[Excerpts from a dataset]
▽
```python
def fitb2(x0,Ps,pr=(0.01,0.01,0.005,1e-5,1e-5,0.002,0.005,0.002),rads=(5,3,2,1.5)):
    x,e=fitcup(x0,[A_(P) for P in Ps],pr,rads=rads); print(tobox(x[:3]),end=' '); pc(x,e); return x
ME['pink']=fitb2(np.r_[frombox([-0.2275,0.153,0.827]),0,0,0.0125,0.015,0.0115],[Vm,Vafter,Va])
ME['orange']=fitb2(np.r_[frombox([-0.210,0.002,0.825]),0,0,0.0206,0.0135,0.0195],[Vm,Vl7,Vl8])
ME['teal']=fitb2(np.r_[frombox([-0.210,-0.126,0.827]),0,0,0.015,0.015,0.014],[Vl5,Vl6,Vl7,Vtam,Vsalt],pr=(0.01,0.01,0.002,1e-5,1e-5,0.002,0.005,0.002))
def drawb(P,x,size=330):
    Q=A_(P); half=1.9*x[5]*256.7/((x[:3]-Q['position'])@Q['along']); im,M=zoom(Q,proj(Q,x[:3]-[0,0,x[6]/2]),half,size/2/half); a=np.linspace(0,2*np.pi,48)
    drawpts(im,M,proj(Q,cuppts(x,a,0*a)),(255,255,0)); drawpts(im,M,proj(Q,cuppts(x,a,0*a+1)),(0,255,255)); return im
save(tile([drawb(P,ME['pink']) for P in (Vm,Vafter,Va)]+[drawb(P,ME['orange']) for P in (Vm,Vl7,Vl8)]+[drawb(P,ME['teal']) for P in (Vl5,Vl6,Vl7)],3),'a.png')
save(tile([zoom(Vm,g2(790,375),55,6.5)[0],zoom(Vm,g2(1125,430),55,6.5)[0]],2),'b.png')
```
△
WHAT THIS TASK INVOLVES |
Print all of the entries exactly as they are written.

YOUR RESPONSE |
```python
def fitb2(x0,Ps,pr=(0.01,0.01,0.005,1e-5,1e-5,0.002,0.005,0.002),rads=(5,3,2,1.5)):
    x,e=fitcup(x0,[A_(P) for P in Ps],pr,rads=rads); print(tobox(x[:3]),end=' '); pc(x,e); return x
ME['pink']=fitb2(np.r_[frombox([-0.2275,0.153,0.827]),0,0,0.0125,0.015,0.0115],[Vm,Vafter,Va])
ME['orange']=fitb2(np.r_[frombox([-0.210,0.002,0.825]),0,0,0.0206,0.0135,0.0195],[Vm,Vl7,Vl8])
ME['teal']=fitb2(np.r_[frombox([-0.210,-0.126,0.827]),0,0,0.015,0.015,0.014],[Vl5,Vl6,Vl7,Vtam,Vsalt],pr=(0.01,0.01,0.002,1e-5,1e-5,0.002,0.005,0.002))
def drawb(P,x,size=330):
    Q=A_(P); half=1.9*x[5]*256.7/((x[:3]-Q['position'])@Q['along']); im,M=zoom(Q,proj(Q,x[:3]-[0,0,x[6]/2]),half,size/2/half); a=np.linspace(0,2*np.pi,48)
    drawpts(im,M,proj(Q,cuppts(x,a,0*a)),(255,255,0)); drawpts(im,M,proj(Q,cuppts(x,a,0*a+1)),(0,255,255)); return im
save(tile([drawb(P,ME['pink']) for P in (Vm,Vafter,Va)]+[drawb(P,ME['orange']) for P in (Vm,Vl7,Vl8)]+[drawb(P,ME['teal']) for P in (Vl5,Vl6,Vl7)],3),'a.png')
save(tile([zoom(Vm,g2(790,375),55,6.5)[0],zoom(Vm,g2(1125,430),55,6.5)[0]],2),'b.png')
```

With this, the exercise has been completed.